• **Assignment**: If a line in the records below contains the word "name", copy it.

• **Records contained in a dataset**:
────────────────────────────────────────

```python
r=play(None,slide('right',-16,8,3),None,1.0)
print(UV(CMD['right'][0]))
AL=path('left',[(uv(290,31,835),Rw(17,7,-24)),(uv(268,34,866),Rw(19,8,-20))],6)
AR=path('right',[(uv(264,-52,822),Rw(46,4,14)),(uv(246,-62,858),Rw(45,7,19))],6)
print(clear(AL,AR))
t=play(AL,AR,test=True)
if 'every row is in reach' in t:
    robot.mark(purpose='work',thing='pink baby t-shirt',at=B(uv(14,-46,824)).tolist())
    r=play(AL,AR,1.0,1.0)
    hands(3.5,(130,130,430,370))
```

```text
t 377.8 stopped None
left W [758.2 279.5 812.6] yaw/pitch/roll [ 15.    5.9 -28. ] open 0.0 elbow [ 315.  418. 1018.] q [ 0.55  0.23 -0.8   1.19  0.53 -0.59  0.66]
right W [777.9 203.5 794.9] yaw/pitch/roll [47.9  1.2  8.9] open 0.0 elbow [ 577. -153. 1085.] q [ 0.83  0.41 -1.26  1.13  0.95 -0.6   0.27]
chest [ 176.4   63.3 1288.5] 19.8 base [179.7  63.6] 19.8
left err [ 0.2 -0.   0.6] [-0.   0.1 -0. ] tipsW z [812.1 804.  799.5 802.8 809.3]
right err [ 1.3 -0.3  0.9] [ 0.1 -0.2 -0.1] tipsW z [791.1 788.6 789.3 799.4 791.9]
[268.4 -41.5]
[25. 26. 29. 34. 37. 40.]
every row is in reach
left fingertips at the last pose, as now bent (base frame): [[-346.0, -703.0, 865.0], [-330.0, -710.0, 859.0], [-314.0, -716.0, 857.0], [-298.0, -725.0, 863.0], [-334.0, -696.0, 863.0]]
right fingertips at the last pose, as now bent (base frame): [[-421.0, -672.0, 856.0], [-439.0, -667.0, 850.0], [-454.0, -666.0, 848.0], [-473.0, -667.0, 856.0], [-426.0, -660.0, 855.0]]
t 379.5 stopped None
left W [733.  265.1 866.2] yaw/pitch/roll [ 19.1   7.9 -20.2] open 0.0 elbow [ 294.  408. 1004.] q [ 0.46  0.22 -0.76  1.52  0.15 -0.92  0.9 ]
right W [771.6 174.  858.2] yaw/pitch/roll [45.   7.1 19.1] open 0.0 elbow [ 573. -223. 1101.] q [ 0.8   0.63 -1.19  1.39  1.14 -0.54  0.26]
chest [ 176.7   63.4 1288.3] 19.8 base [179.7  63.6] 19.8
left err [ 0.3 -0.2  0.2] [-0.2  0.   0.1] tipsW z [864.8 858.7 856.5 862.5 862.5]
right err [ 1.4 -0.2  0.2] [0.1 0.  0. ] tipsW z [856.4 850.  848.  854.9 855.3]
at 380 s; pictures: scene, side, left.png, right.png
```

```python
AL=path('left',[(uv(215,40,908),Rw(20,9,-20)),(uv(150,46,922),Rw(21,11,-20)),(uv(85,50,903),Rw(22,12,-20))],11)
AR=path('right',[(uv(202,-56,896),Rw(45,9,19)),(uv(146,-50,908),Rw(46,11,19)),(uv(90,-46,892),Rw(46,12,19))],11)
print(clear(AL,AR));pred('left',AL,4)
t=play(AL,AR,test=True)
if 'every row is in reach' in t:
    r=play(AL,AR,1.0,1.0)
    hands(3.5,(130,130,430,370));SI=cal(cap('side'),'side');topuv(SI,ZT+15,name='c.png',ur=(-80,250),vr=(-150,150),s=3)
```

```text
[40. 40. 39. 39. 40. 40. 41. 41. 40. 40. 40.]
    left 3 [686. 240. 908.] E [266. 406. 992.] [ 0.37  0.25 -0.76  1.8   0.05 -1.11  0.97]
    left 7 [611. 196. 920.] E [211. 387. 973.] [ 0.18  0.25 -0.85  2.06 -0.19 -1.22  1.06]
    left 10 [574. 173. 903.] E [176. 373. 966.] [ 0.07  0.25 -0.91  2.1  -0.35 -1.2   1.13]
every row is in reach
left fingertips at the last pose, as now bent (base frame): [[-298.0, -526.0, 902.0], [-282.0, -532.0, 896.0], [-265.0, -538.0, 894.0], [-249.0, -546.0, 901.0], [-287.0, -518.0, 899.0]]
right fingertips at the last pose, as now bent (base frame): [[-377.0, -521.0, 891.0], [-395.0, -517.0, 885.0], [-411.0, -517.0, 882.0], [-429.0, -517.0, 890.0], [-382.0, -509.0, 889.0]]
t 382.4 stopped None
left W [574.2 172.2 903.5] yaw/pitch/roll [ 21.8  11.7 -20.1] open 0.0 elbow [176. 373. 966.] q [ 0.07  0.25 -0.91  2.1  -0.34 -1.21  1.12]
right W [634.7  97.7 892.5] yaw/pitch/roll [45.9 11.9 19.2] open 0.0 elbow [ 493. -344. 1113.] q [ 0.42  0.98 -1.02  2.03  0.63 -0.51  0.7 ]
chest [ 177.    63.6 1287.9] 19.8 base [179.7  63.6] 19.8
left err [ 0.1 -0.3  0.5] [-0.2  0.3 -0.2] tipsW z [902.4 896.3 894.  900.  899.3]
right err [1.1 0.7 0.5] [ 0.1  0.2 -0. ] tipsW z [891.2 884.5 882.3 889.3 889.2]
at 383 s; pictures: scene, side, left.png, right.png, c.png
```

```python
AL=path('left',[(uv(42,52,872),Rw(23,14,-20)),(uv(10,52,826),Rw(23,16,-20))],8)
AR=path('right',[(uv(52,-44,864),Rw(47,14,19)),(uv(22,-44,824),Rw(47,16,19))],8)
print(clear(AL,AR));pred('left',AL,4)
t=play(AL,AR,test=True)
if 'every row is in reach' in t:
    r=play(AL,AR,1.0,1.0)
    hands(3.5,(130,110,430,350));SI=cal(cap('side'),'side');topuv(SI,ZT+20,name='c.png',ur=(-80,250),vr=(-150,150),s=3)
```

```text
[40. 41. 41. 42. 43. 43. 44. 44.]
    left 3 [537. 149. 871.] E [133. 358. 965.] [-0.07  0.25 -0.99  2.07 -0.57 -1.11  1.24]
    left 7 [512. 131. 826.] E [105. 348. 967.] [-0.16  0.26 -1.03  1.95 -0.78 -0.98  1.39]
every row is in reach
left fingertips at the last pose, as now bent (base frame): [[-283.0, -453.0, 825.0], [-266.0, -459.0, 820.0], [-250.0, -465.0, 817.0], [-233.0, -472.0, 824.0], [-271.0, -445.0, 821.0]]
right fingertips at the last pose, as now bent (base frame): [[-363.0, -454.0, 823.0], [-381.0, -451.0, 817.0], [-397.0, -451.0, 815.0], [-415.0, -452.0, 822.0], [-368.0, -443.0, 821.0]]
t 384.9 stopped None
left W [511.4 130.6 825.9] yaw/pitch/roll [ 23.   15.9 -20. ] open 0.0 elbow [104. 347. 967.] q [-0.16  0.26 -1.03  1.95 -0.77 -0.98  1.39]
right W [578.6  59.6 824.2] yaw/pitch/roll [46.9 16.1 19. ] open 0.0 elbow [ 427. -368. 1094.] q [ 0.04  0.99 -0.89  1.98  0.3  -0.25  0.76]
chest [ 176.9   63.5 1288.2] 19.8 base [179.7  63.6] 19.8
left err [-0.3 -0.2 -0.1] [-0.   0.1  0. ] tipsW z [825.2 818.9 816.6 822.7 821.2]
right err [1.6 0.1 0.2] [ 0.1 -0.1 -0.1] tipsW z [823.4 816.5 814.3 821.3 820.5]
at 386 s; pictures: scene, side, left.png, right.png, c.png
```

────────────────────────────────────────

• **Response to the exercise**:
    hands(3.5,(130,130,430,370));SI=cal(cap('side'),'side');topuv(SI,ZT+15,name='c.png',ur=(-80,250),vr=(-150,150),s=3)
    hands(3.5,(130,110,430,350));SI=cal(cap('side'),'side');topuv(SI,ZT+20,name='c.png',ur=(-80,250),vr=(-150,150),s=3)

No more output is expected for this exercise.